Remember, dopamine’s main role is one of motivation and seeking. And what dopamine always wants more of is more dopamine, more activity or thing that evokes more dopamine release.

Well, let’s just look at fasting from the perspective of dopamine schedules and dopamine release and peaks and baselines. Typically when we eat, we get dopamine release, especially when we eat after being very hungry. If you’ve ever gone camping or you’re very, very hungry, the food tastes that much better. And that’s actually because of the way that deprivation states increase the way that dopaminergic circuits work. 

Our perception of dopamine is heightened when the receptors for dopamine have not seen much dopamine lately. They haven’t bound much dopamine. So when you fast, fast, fast, fast, fast, and then you finally eat, it evokes more dopamine release. So this is the big reward that comes at the end, even bigger because you deprived yourself. This is true for all rewarding behaviors and activities. 

By the way, the longer you restrict yourself from that activity, the greater the dopamine experience when the dopamine is finally released because of an up-regulation of the receptors for dopamine. But I just spent five minutes or more telling you that you should avoid too much reward at the end and you should actually focus on the dopamine that you can consciously evoke from the deprivation strain and effort. 

And in fact, this is what happens for many people that start doing fasting and take a liking to it. Many people say that their state of mind when they fast is clear, that they actually start to enjoy the period of fasting. In fact, some people start pushing out their eating window or skipping entire days of eating more and more in order to get deeper into that state of mind where surely it’s not just dopamine, but dopamine is released. 

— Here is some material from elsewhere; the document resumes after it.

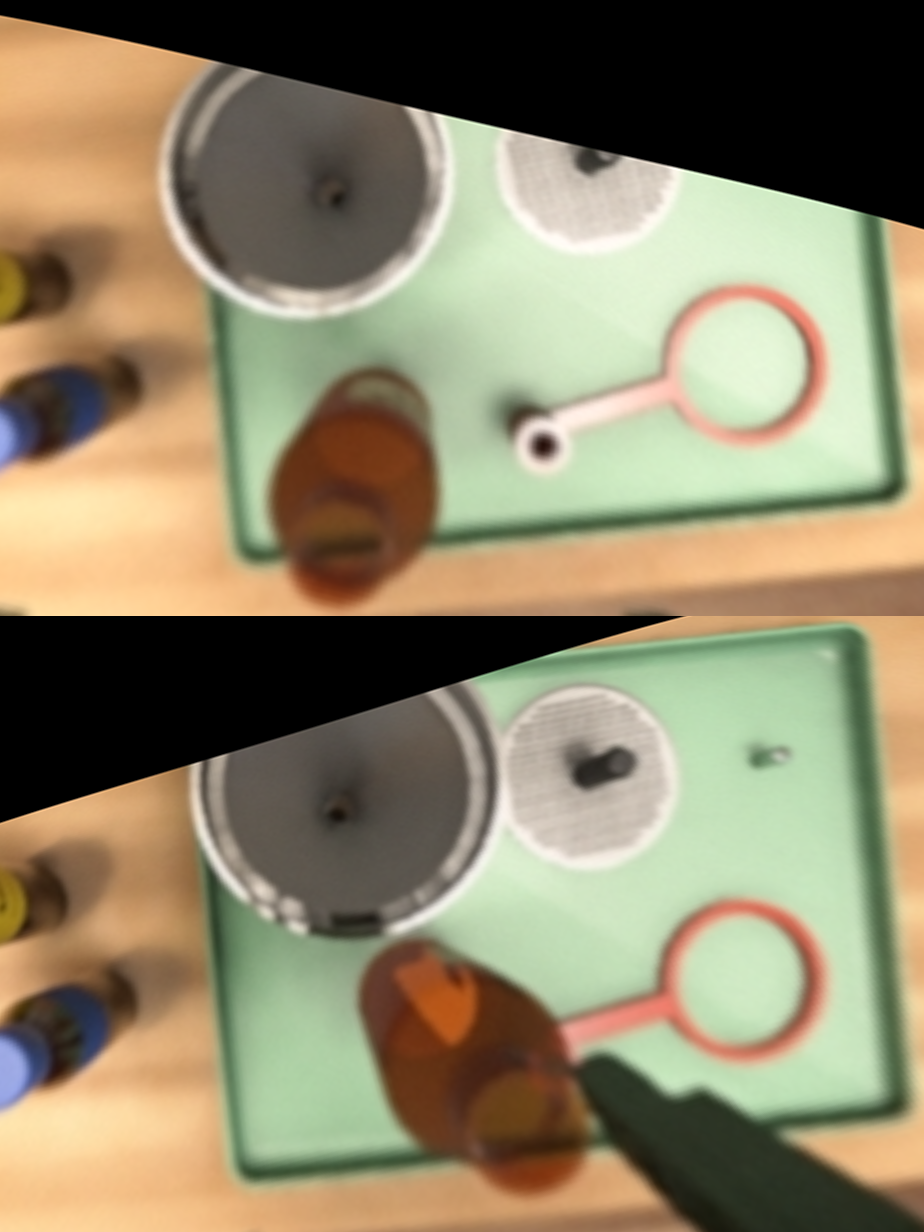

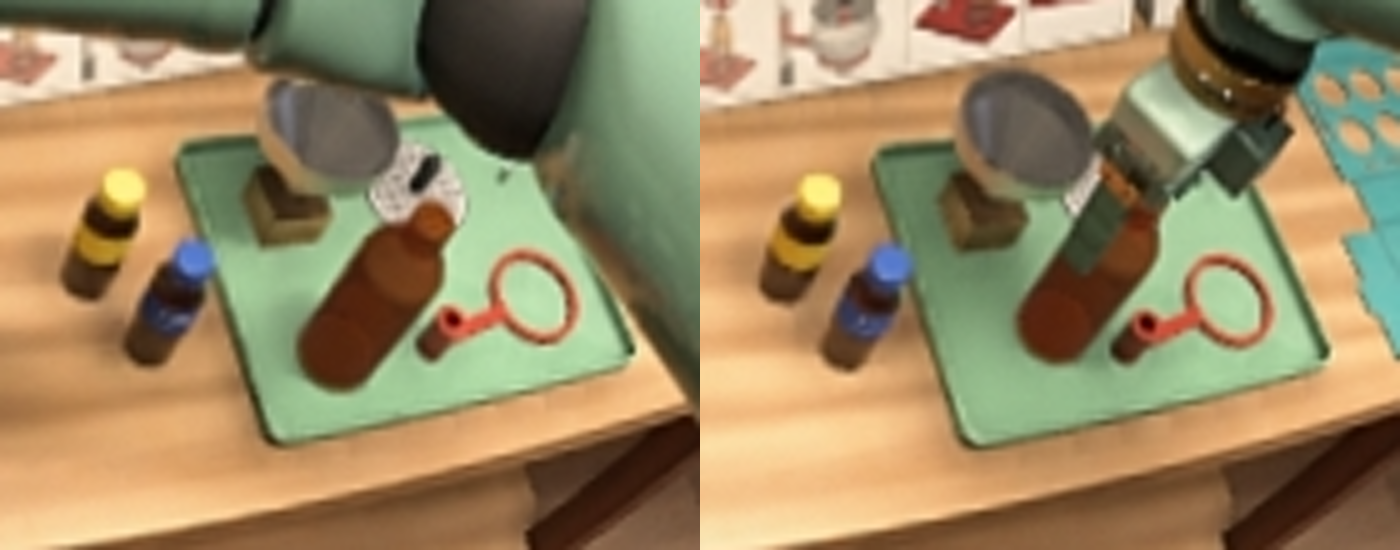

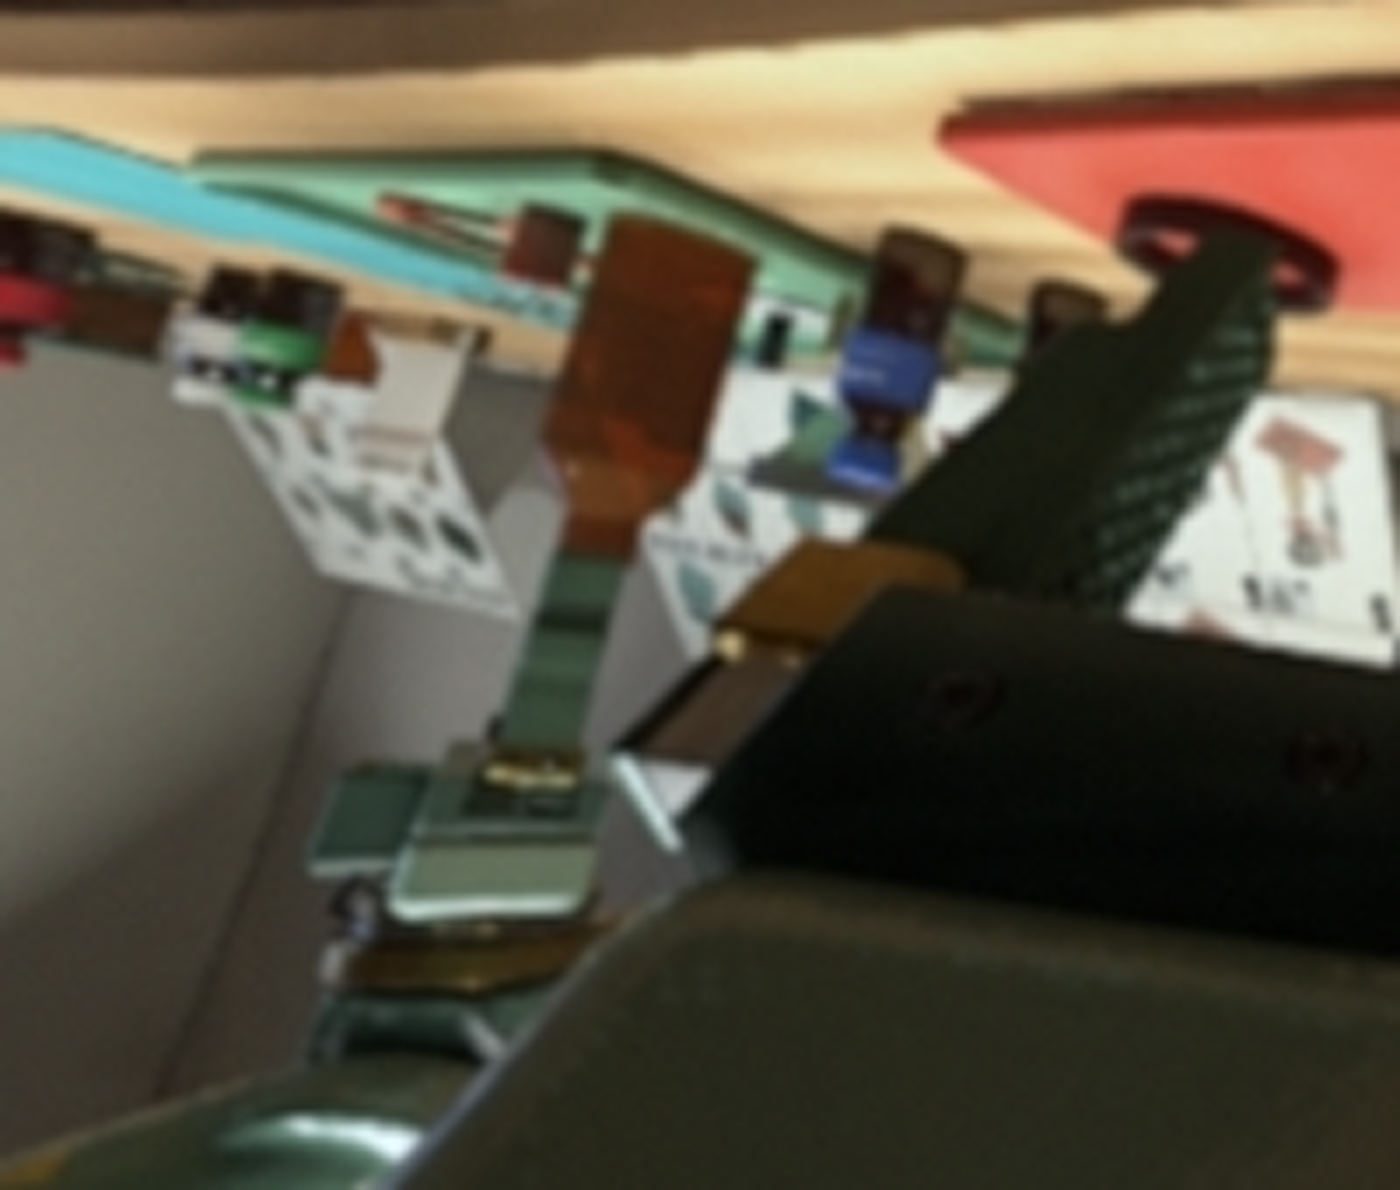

They will track their clock. Oh, I’ve been fasting 12 hours, 16 hours, et cetera. They are starting to attach dopamine release or create dopamine release from the deprivation, not from the food reward itself. And this, I think, makes it an interesting practice and one that certainly has been practiced for centuries in different cultures and different religions of deliberately restricting food, not just to increase the rewarding properties of food itself but also to increase the rewarding properties of deprivation. 

And I should emphasize that a lot of the subjective aspects of the knowledge of the benefits of fasting serve as reinforcing dopamine amplifying aspects to fasting, meaning if somebody does intermittent fasting and they are deep into their fast and they’re telling themselves, oh, my blood lipid profiles are probably improving and my glucose management is probably improving, my insulin sensitivity is going up and I’m going to live longer, all these things that have some basis from animal studies and some basis or not from human studies, it’s all kind of still in emerging literature, but it does seem to be pointing in that direction that fasting can encourage things like autophagy, the engulfment of dead cells and things of that sort. 

Well, as people tell themselves these things, they are enhancing the rewarding properties of the behavior of fasting. And so this is a salient example of where knowledge of knowledge can actually help us change these deep primitive circuits related to dopamine. And this illustrates how the forebrain, which carries knowledge and carries interpretation and rational thought, can be used to shape the very circuits that are involved in generating reward for what would otherwise just be kind of primitive behaviors, hardwired behaviors. And that’s the beauty of these dopamine circuits. And that’s the beauty of dopamine.”